Another application of Genome STRiP will be in studies to uncover genome variation underlying complex phenotypes. Genome STRiP can be used in such studies in two ways. First, Genome STRiP can uncover structural alleles that are present among individuals with a particular phenotype but rare in the general population and therefore absent from resources such as 1000 Genomes. The low-coverage 1000 Genomes data analyzed here presented a more stringent test than will be presented by most disease studies, many of which will use intermediate or higher levels of sequence coverage that support greater sensitivity for rare variants. Second, Genome STRiP can be used to accurately determine the allelic state or genotype of each variant in each genome analyzed, allowing variation to be accurately correlated with phenotypes. The 13,826 deletion polymorphisms for which Genome STRiP produced genotypes here exceeds 10-fold the number of CNVs genotyped in our earlier efforts to develop hybrid SNP/CNV arrays for genome-wide association studies 11.

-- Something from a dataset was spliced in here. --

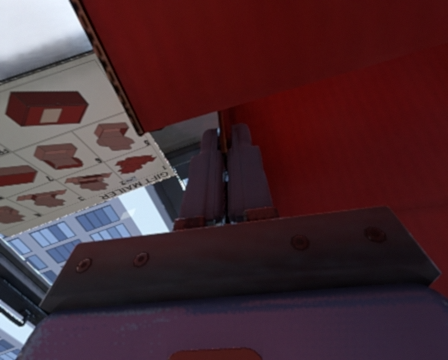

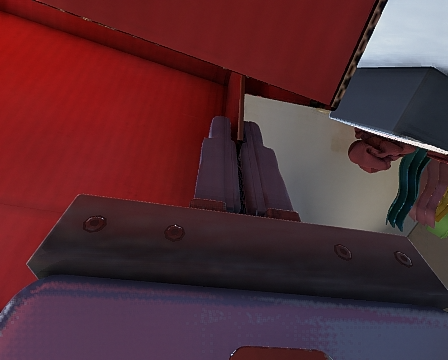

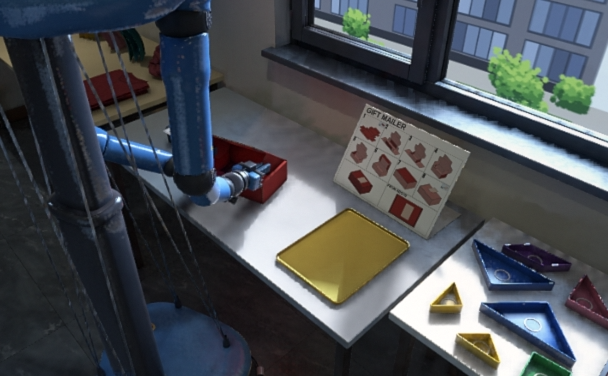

For common deletion alleles, many relationships to human phenotypic variation can be identified immediately by analyzing genome-wide association data together with the LD relationships identified here. Such relationships could be identified via tagSNPs (Supplementary Table 3) or imputation 18-20. To assess the potential yield of such approaches, we identified 70 reported phenotype-SNP associations (involving 56 unique phenotype-CNV pairs) that appear to be in LD (r2 > 0.8) with one or more of these variants (Supplementary Table 4), extending earlier efforts 12,24,25 that have identified 14 such relationships at this r2 threshold to date.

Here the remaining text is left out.